“Data-Driven Thinking” is written by members of the media community and contains fresh ideas on the digital revolution in media.
Today’s column is written by Tony Casson, senior director of ad tech products at sovrn.
When I stopped at a local store the other day, there was a sign on the door that read, “Back in five minutes.” With my phone in the car 30 yards away in the rain, I assured myself that I could survive five minutes without it. I looked around, first at the cars in the lot then at the door, studying the patterns and the color of the paint. If some enterprising sort could have slapped an ad on that door, they would have had my full attention.
Thinking about attention leads to some fascinating revelations. Thirty years ago, our attention was largely focused on the physical world. Attention to media was very specific to time and place, such as the radio in the car or the television program in the living room. It was a scarce resource, so advertisers paid premiums to be there as frequently as possible when that attention was available. Then, as now, context and audience mattered most for advertising dollars.
Today, personalized attention is available to advertisers at almost any waking moment, including at our desks, in our cars, walking down the street or waiting in line. And sitting at the center are publishers, which act as attention exchanges for an Internet ad market worth $140 billion dollars. It’s more important than ever that publishers accurately establish the value of each reader’s attention.
Information Asymmetry
Advertisers, agencies and trade desks have long targeted readers across the Internet. Through a variety of tactics, such as dropping cookies, finding intent, establishing time-of-day cadences and acquiring search data, they deliver ads to readers in the most cost-effective manner possible.
Underlying these behaviors exists a historical transparency gap between demand and supply. This information asymmetry throws the pricing structure out of whack and brings inefficiency to the marketplace. Publishers that can leverage these rich veins of data have a golden opportunity to build a new data foundation, correct the market, accurately segment audiences and deliver the true maximum value to both the advertiser and the publisher.
Open The Aperture
The key to solving advertising market inefficiencies lies in making real-time market data as transparent and actionable as possible. Auctions, in particular the second-price auctions favored in programmatic advertising, are known to be effective at establishing the market value of inventory. As with any market transaction, the party with the higher-quality information has an advantage over the party with less.
In the case of Internet advertising, buyers simply have a larger aperture than sellers. They can see multiple transactions across large, medium and small sites for numerous audience segments – and frequently even for the same consumer.

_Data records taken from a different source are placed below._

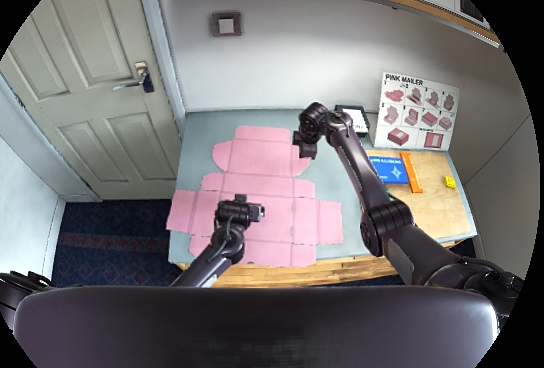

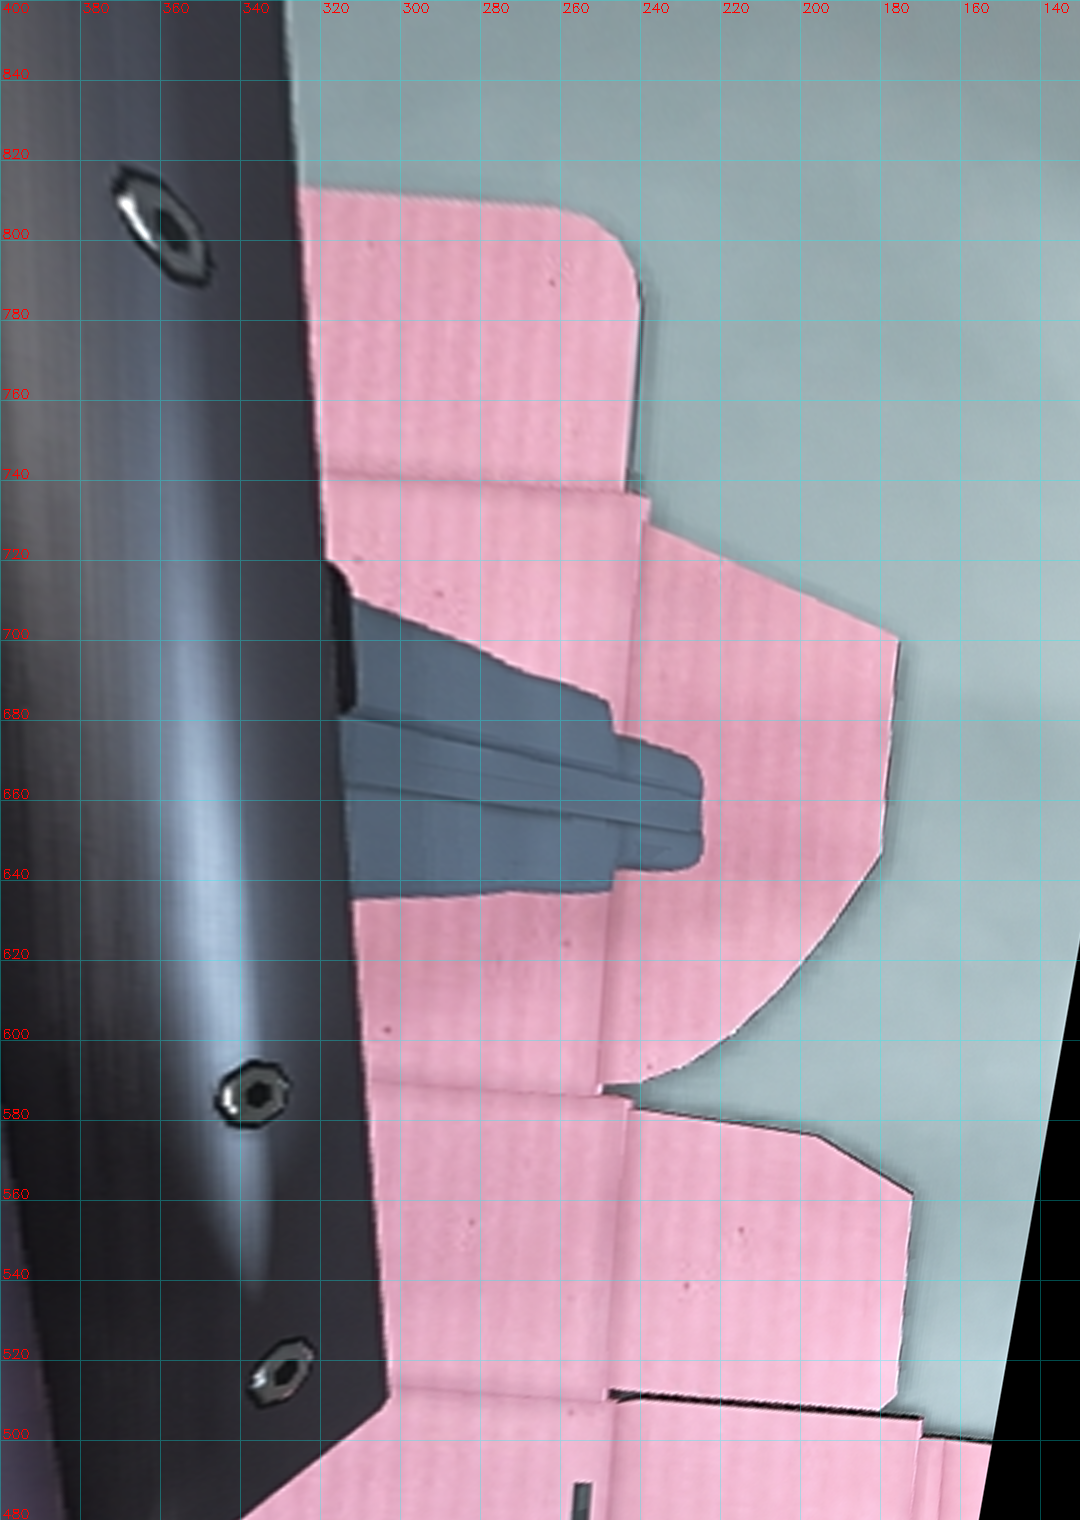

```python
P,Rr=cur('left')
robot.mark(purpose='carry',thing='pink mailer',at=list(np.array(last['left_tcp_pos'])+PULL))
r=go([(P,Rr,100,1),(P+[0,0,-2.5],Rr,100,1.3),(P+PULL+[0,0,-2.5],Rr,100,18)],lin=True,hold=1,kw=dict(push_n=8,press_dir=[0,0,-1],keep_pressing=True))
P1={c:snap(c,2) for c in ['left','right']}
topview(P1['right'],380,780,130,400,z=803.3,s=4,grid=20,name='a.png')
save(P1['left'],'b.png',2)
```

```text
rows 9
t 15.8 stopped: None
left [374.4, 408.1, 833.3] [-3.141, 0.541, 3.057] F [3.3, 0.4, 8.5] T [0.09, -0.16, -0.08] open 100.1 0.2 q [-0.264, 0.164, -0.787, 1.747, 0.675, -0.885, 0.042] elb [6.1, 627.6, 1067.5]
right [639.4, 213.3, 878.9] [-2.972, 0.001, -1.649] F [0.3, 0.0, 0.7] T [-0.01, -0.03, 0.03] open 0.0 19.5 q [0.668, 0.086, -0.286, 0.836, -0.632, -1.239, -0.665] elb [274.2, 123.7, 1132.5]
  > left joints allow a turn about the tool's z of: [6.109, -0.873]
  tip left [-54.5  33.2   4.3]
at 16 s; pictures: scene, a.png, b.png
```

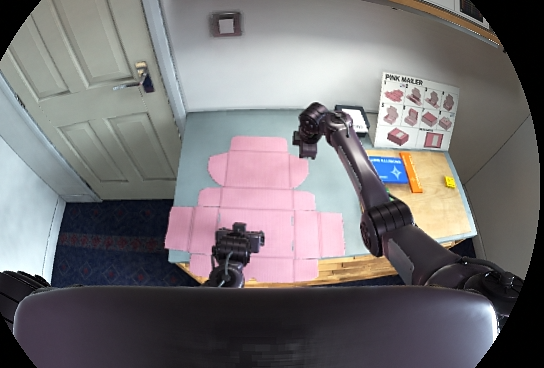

In a truly transparent marketplace, the publisher has access to a similar-sized aperture as the buyer.
By employing market feedback data for every interaction on the publisher’s site, the publisher levels the information playing field and uses the power of the auction to establish the precise market price for the inventory.
Key Tactics
Publishers can level the playing field by leveraging the same data that buyers have at their disposal to offer the publisher’s ad inventory to the market. These tactics include:
Reader cadence: All readers have attention fatigue and lose value to buyers the more they interact with the same content. Publishers can offer “fresh” readers for their true market value.
Frequency caps: Publishers have the opportunity to lower the price on offers when reader frequency is too high or move offers to different buyers based on a maximum number of visits.
Time-of-day optimization: Readers are valued differently throughout the day. Offers should be priced accordingly.
Geographical data: Country, city, region, latitude/longitude and location accuracy are all signals buyers process to determine the true value of the reader.
Search terms and keywords: Any search terms contained in the referring URL map to intent are a powerful signal to buyers.
Contextual data: The taxonomical data of the site and page content is of high value to buyers seeking strong brand matches.
Site ranking, quality and performance: A site’s traffic quality, overall ranking and historical competitive performance establish a key baseline of market value against well-known sites with similar rankings and performance.
Behavioral data: A reader’s travel history over the Internet is a strong indicator of intent for buyers.
Demographic predictions: Historical attention data allows buyers to make demographic predictions and further inform the offer price for inventory.
Viewability: Viewable ad placements are valued more highly than out-of-view placements. Publishers can set their offer price to match this level of engagement.
Situational context: Time spent on a page and how the reader arrived there are key predictors to brand engagement.
If publishers can use these tactics to harness both historical data and real-time signals unique to every reader, they are empowered to correctly value each opportunity to advertise on their site.
Efficient markets, those with the highest degree of pricing precision, are absolutely dependent on information equality between the buyer and the seller. In valuing each reader’s attention accurately, the publisher in no way games the system or compromises the integrity of the auction model.